Department of Electrical and Electronic Engineering, Bangladesh University of Engineering and Technology (BUET), Dhaka 1205, Bangladesh.
Phys Med Biol. 2023 Dec 26;69(1). doi: 10.1088/1361-6560/ad1319.
Breast cancer is the major cause of cancer death among women worldwide. Deep learning-based computer-aided diagnosis (CAD) systems for classifying lesions in breast ultrasound images can help materialise the early detection of breast cancer and enhance survival chances.This paper presents a completely automated BUS diagnosis system with modular convolutional neural networks tuned with novel loss functions. The proposed network comprises a dynamic channel input enhancement network, an attention-guided InceptionV3-based feature extraction network, a classification network, and a parallel feature transformation network to map deep features into quantitative ultrasound (QUS) feature space. These networks function together to improve classification accuracy by increasing the separation of benign and malignant class-specific features and enriching them simultaneously. Unlike the categorical crossentropy (CCE) loss-based traditional approaches, our method uses two additional novel losses: class activation mapping (CAM)-based and QUS feature-based losses, to capacitate the overall network learn the extraction of clinically valued lesion shape and texture-related properties focusing primarily the lesion area for explainable AI (XAI).Experiments on four public, one private, and a combined breast ultrasound dataset are used to validate our strategy. The suggested technique obtains an accuracy of 97.28%, sensitivity of 93.87%, F1-score of 95.42% on dataset 1 (BUSI), and an accuracy of 91.50%, sensitivity of 89.38%, and F1-score of 89.31% on the combined dataset, consisting of 1494 images collected from hospitals in five demographic locations using four ultrasound systems of different manufacturers. These results outperform techniques reported in the literature by a considerable margin.The proposed CAD system provides diagnosis from the auto-focused lesion area of B-mode BUS images, avoiding the explicit requirement of any segmentation or region of interest extraction, and thus can be a handy tool for making accurate and reliable diagnoses even in unspecialized healthcare centers.

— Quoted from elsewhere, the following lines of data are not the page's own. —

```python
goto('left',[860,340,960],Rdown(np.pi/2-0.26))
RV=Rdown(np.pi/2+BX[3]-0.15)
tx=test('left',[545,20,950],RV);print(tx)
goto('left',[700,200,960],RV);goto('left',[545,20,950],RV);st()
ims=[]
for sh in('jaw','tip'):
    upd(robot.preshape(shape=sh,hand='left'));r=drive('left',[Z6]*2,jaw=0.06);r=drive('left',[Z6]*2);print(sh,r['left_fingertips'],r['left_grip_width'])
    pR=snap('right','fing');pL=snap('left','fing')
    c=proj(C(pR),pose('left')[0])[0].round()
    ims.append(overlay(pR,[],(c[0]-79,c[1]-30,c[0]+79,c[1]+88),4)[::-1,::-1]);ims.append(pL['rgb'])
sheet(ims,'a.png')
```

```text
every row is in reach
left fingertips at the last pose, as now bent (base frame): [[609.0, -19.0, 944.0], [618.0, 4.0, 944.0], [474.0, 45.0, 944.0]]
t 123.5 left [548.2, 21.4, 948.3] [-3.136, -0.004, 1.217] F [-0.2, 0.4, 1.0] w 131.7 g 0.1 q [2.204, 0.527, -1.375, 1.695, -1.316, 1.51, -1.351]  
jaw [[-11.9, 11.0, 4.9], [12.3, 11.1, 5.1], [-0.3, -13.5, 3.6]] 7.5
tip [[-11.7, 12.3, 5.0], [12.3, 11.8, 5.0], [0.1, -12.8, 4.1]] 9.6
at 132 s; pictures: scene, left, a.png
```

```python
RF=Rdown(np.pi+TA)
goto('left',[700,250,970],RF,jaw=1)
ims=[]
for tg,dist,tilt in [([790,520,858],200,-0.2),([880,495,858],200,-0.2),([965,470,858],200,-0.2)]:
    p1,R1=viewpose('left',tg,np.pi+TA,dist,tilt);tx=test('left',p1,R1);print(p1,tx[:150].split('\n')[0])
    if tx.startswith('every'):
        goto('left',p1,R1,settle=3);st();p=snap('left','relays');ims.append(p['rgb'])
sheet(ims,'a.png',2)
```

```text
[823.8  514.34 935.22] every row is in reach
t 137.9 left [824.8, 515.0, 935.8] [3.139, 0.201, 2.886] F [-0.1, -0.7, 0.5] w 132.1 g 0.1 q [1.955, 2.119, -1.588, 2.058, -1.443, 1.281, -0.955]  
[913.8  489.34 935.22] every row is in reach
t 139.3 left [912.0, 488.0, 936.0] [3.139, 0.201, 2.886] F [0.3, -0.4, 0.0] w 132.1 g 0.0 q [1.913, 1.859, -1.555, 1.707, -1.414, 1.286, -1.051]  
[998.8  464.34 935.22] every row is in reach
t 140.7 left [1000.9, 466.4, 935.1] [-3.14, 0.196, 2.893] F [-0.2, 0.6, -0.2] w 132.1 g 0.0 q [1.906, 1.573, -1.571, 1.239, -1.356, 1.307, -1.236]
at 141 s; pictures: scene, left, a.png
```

乳腺癌是全球女性癌症死亡的主要原因。基于深度学习的计算机辅助诊断(CAD)系统可用于对乳腺超声图像中的病变进行分类,有助于实现乳腺癌的早期检测,提高生存机会。本文提出了一种完全自动化的 BUS 诊断系统,采用具有新型损失函数的模块化卷积神经网络进行调优。所提出的网络由动态通道输入增强网络、基于注意力引导的 InceptionV3 的特征提取网络、分类网络和并行特征变换网络组成,用于将深度特征映射到定量超声(QUS)特征空间。这些网络共同作用,通过增加良性和恶性特定类别的特征的分离度并同时丰富它们,提高分类准确性。与基于类别交叉熵(CCE)损失的传统方法不同,我们的方法使用两种额外的新型损失:基于类激活映射(CAM)和 QUS 特征的损失,使整个网络能够学习提取具有临床价值的病变形状和纹理相关属性,主要关注病变区域,以实现可解释的人工智能(XAI)。在四个公共数据集、一个私有数据集和一个合并的乳腺超声数据集上进行实验,验证了我们的策略。该方法在数据集 1(BUSI)上的准确率为 97.28%,灵敏度为 93.87%,F1 得分为 95.42%,在包含来自五个地理位置的医院的 1494 张图像的合并数据集上的准确率为 91.50%,灵敏度为 89.38%,F1 得分为 89.31%,优于文献中报道的技术。所提出的 CAD 系统从 B 模式 BUS 图像的自动聚焦病变区域提供诊断,避免了任何分割或感兴趣区域提取的明确要求,因此即使在非专业医疗中心也可以成为进行准确可靠诊断的有用工具。